Gingival recession is more simply known as receding gums. It is characterized by exposure of the roots of the teeth and is caused by retraction of the gums away from the crown of the teeth, or by a loss of gum tissue. Gingival recession is most common in adults over 40, though it may occur earlier. It may or may not include recession of the alveolar bone. The most common cause of gingival recession is periodontal disease, though there are many other possible causes.
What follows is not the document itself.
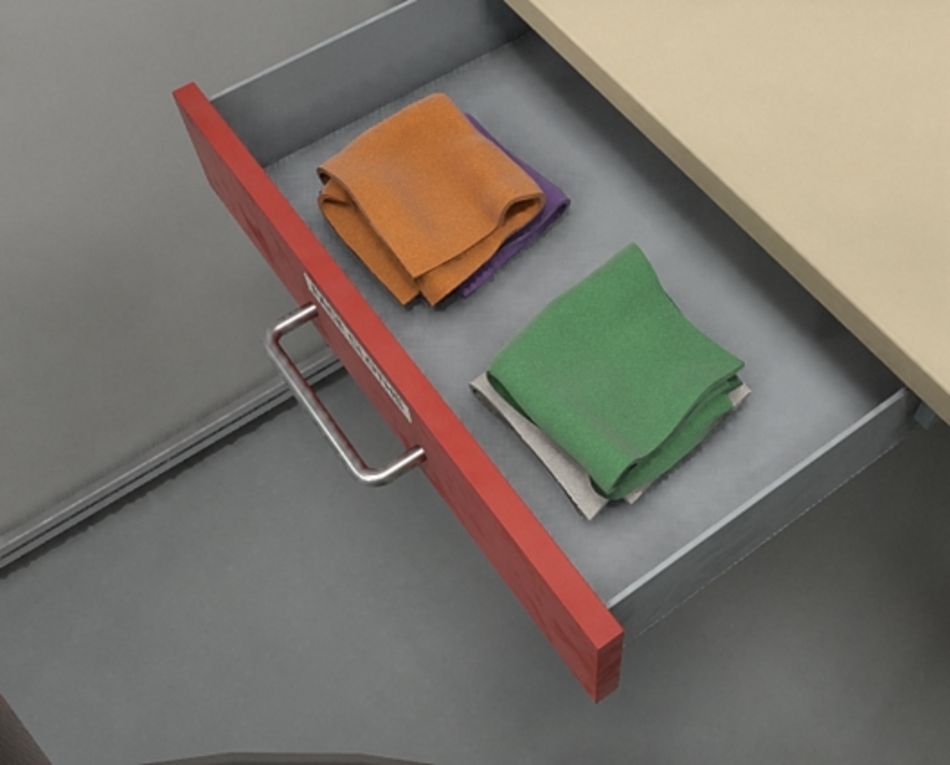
While periodontal disease is by far the most likely catalyst for gingival recession, overly aggressive brushing may also cause the gums to recede. Gingival recession may also be caused by brushing in a horizontal direction or using a toothbrush with bristles that are too hard. Flossing too aggressively may also cut into the gums and cause gingival recession. In some cases, the tissue of the gums is thin or fragile, simply due to heredity, which can predispose some people to gingival recession. The use of chewing tobacco has also been shown to adversely affect the mucous membranes in the mouth and cause the gums to recede. In some patients, trauma to the gingival tissue can occur with certain habits, like chewing the teeth or repeatedly probing the gum, though these causes are more often associated with psychiatric disorders. Piercings in the lip or tongue may also lead to trauma of the gum tissue, and certain oral habits children have may lead to gingival recession. Scurvy, which is a systemic disease caused by a lack of vitamin C, can also lead to gingival recession. Gingival recession may also appear as an effect of acute necrotizing ulcerative gingivitis or abnormal tooth position or crowding. In less common situations, the gum tissue may be intentionally retracted to expose an adult tooth that resists eruption.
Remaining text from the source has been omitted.